CPD terms goals of proposed budget as realistic


Centre for Policy Dialogue (CPD) in a post budget reaction today said the government has set different targets, including investment, revenue collection and private sector growth as realistic manner in line with GDP.

To this end, the civil society think-tank, suggested the government to focus on increasing the revenue GDP ratio, delivering public expenditure, creating good governance in the financial sector and improving expenditure efficacy.

CPD Fellow Dr Debapriya Bhattacharya shared their observation by a presentation titled “An Analytical Perspective on the National Budget for FY1019-20” at a press conference in a city hotel.

CPD Research Director Dr Khondaker Golam Moazzem made welcome remarks while its Senior Research Fellow Towfiqul Islam Khan and Dialogue and Communication Director Anisatul Fatema Yousuf, among others, were present at the press conference.

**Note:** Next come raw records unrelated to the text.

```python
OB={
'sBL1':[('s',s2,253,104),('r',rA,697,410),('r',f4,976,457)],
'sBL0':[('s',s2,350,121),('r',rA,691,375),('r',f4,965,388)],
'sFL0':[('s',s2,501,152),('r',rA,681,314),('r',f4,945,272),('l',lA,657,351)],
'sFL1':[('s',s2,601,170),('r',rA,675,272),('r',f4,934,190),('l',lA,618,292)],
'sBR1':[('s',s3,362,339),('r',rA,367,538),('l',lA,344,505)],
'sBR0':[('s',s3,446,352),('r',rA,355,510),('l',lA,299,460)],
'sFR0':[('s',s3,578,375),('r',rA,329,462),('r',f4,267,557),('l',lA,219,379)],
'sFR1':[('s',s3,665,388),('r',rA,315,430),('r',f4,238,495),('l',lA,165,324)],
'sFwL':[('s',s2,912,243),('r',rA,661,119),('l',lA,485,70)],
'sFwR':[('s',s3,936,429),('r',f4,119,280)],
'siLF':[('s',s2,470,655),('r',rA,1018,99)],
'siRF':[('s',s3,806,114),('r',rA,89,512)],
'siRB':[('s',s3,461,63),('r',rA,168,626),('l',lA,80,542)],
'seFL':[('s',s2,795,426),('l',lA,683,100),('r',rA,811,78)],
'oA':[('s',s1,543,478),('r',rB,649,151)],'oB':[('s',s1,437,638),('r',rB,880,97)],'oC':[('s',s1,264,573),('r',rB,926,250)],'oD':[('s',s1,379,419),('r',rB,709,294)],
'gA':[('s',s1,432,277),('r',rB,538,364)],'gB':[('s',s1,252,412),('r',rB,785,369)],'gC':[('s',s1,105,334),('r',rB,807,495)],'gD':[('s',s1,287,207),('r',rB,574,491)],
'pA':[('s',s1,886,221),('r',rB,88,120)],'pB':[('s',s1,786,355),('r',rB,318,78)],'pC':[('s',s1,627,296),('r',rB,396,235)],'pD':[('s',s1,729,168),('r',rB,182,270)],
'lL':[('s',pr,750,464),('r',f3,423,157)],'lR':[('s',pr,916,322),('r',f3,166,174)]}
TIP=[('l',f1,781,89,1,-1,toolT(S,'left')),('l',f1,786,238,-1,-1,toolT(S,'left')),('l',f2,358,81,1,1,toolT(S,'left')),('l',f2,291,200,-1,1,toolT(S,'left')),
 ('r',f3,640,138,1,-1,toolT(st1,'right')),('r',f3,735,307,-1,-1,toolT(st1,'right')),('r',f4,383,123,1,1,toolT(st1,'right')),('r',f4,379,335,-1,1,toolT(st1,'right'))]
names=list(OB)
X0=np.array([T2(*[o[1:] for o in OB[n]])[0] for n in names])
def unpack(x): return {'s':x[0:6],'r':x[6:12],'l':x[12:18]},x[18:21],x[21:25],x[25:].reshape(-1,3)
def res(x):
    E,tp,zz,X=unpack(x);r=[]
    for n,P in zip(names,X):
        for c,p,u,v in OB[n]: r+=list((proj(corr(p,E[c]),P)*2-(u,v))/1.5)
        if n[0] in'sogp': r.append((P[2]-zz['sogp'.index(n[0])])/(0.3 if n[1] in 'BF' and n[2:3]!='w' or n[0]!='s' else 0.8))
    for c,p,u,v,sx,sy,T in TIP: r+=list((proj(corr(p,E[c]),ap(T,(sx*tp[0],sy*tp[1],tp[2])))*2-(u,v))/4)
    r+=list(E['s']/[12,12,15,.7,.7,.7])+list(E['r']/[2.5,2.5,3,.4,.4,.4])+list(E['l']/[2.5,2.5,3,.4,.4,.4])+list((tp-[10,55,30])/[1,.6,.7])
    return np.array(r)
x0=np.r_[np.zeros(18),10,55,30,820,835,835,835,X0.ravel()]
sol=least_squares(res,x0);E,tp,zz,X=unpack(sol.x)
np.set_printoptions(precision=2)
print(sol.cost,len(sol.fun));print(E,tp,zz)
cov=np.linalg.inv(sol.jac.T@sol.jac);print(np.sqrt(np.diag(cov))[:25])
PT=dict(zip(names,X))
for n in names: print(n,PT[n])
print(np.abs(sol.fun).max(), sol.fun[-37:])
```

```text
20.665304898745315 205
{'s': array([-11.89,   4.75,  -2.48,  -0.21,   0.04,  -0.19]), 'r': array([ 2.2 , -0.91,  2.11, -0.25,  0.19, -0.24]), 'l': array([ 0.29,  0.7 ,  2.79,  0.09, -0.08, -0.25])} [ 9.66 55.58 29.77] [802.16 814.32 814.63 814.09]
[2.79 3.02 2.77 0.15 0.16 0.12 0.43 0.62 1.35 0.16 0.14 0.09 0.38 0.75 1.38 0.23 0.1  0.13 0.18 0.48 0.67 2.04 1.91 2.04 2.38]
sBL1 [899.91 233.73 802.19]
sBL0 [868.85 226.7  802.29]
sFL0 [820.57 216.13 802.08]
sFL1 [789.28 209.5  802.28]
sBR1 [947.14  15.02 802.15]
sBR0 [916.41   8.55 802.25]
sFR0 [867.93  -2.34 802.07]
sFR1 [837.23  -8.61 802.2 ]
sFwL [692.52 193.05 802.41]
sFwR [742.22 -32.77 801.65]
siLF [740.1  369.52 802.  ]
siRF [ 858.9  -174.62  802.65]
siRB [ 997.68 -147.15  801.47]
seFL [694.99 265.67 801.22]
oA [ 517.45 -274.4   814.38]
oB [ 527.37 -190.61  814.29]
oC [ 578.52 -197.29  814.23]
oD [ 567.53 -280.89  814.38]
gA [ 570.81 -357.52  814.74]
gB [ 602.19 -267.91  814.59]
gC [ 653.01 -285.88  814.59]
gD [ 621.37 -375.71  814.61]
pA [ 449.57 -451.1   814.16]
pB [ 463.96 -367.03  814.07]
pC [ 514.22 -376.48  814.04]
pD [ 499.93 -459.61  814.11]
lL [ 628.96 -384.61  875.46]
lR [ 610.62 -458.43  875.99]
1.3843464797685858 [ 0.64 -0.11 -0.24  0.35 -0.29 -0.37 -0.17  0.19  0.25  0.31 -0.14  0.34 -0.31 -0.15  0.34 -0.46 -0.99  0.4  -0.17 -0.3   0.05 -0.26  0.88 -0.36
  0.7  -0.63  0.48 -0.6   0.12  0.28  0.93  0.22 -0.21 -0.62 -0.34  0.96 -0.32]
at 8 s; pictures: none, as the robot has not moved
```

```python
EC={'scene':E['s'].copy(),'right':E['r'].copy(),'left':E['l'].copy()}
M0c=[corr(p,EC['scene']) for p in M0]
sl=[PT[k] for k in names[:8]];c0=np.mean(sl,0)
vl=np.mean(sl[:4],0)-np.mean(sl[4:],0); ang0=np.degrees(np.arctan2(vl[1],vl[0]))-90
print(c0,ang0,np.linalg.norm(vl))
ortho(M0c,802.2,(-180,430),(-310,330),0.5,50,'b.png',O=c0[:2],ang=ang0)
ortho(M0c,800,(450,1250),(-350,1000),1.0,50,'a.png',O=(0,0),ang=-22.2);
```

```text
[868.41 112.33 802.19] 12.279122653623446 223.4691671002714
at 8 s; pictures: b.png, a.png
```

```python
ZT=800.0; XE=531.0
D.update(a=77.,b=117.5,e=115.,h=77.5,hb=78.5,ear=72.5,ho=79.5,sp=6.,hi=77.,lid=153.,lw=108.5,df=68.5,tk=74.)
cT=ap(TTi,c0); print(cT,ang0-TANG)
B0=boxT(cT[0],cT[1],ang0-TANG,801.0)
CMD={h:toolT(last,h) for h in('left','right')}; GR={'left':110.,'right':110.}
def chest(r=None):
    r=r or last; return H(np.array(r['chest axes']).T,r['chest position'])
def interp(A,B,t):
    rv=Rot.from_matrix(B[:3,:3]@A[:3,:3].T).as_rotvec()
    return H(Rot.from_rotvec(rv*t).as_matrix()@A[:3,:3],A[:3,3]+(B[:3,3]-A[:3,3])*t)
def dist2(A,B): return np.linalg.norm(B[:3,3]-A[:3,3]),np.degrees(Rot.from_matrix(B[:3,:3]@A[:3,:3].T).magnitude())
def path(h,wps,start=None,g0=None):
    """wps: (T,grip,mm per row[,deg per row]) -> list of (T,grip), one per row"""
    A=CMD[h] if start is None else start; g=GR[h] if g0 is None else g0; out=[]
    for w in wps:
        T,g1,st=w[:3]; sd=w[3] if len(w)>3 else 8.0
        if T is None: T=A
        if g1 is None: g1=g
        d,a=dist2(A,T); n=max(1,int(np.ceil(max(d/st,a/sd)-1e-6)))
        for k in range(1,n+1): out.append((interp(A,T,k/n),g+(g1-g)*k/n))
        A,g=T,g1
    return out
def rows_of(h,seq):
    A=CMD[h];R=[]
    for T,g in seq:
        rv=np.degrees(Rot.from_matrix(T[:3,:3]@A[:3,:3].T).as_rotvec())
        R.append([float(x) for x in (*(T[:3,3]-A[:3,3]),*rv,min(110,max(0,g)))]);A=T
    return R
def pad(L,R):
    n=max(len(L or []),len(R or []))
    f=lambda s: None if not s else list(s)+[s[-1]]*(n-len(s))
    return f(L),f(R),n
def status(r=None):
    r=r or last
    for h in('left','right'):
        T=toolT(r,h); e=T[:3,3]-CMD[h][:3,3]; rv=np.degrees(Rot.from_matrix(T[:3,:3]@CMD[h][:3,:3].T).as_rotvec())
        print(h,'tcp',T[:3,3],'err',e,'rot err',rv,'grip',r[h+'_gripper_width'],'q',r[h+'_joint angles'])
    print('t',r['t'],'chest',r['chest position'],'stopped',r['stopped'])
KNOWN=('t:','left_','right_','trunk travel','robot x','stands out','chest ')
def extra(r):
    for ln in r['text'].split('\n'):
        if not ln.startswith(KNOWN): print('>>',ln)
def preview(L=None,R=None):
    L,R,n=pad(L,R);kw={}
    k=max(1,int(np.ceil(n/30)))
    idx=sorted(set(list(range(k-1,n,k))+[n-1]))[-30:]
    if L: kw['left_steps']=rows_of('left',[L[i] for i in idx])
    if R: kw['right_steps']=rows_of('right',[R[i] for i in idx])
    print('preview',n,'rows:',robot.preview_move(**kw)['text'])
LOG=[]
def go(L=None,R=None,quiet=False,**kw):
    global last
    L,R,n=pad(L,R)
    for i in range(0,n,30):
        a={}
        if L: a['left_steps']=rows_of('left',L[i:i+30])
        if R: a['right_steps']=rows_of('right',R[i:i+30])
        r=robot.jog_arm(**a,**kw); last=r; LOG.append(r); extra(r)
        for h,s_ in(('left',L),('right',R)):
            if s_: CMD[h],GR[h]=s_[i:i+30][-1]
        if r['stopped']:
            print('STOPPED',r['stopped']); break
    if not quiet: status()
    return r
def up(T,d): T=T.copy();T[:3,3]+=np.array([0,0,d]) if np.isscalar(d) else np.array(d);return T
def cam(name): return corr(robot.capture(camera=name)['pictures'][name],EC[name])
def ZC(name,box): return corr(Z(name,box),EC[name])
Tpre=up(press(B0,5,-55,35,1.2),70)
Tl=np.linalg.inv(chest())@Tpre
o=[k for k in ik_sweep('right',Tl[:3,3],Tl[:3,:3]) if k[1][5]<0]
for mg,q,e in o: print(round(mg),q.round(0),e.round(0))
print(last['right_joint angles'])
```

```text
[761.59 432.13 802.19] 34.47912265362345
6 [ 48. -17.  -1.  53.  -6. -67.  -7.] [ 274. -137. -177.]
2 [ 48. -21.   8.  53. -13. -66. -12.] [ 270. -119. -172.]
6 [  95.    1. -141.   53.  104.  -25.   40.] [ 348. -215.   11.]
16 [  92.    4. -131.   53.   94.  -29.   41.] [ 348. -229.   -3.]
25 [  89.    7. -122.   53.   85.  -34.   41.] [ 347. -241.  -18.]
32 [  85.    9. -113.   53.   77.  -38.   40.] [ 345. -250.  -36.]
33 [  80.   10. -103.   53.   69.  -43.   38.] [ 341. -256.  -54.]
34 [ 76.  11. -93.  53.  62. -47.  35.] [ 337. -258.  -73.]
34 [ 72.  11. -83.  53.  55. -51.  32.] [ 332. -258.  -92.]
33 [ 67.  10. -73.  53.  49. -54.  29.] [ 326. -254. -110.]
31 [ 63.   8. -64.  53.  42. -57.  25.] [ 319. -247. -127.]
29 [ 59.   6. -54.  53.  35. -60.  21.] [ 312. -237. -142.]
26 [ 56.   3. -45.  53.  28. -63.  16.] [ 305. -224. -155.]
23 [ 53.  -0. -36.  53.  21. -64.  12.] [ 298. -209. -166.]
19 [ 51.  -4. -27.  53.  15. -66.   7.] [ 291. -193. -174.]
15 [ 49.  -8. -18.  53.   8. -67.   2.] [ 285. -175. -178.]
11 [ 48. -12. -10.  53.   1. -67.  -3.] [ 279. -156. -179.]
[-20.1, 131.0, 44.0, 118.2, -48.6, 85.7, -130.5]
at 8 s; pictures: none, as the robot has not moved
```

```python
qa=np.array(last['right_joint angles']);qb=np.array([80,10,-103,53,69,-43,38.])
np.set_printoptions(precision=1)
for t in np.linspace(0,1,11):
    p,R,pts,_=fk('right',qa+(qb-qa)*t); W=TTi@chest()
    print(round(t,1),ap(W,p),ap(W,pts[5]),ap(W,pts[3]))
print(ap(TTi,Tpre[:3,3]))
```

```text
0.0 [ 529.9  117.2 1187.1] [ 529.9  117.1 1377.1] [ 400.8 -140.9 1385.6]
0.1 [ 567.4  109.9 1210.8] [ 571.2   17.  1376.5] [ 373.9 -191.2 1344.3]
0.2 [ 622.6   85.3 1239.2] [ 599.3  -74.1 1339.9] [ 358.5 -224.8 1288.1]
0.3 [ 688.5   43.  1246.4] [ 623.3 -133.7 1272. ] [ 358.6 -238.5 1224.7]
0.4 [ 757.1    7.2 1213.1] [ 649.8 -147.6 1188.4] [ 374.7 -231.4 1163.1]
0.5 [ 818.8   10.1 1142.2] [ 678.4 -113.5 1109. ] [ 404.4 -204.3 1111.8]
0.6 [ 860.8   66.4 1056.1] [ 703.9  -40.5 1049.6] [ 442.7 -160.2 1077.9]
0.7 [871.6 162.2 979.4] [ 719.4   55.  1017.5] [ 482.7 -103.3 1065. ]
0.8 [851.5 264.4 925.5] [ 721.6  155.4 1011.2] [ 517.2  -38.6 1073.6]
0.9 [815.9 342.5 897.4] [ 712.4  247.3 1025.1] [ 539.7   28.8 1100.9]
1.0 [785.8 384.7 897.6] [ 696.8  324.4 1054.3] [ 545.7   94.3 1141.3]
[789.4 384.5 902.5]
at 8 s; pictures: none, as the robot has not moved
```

As per the 7th Five-Year Plan (7FYP), Bhattacharya said, the country has achieved successes in GDP growth, CPI inflation and public investment. “Although the target for public investment (percentage of GDP) has been met, the total investment scenario is still lagging behind due to low contribution of private investment,” he added.

Despite being the budget for the terminal year of 7FYP, there was no visible urge to make a last stride towards fulfillment of the planned targets, he claimed.

Bhattacharya hailed some measures such as revenue collection from non-tax revenue, tax holiday for newly established industries, giving policy support for industrialization and 5 percent rebate on total tax introduced for taxpayers who employs physically challenged persons for at least 10 percent of the workforce.

He also lauded the government for tax exemption on dividend income of the non-resident company, 15 percent tax imposed on stock dividend distributed by any listed company and 15 percent tax imposed on listed company’s retained earnings and reserves (in excess of 50 percent of the paid up capital) .

He said the imposition of additional 5 percent tax on schools, colleges, universities and NGOs who fail to ensure special accessibility facilities for physically challenged persons from the fiscal year 2020-21 (FY21) is good for ensuring education for the backward people.

But CPD criticized the government for giving opportunities to invest the undisclosed money in the real estate and economic zone and hi-tech park under the special tax treatment.

“The opportunities to invest will not yield much investment but will discourage regular taxpayers and will encourage immoral or illegal activities,” Bhattacharya said.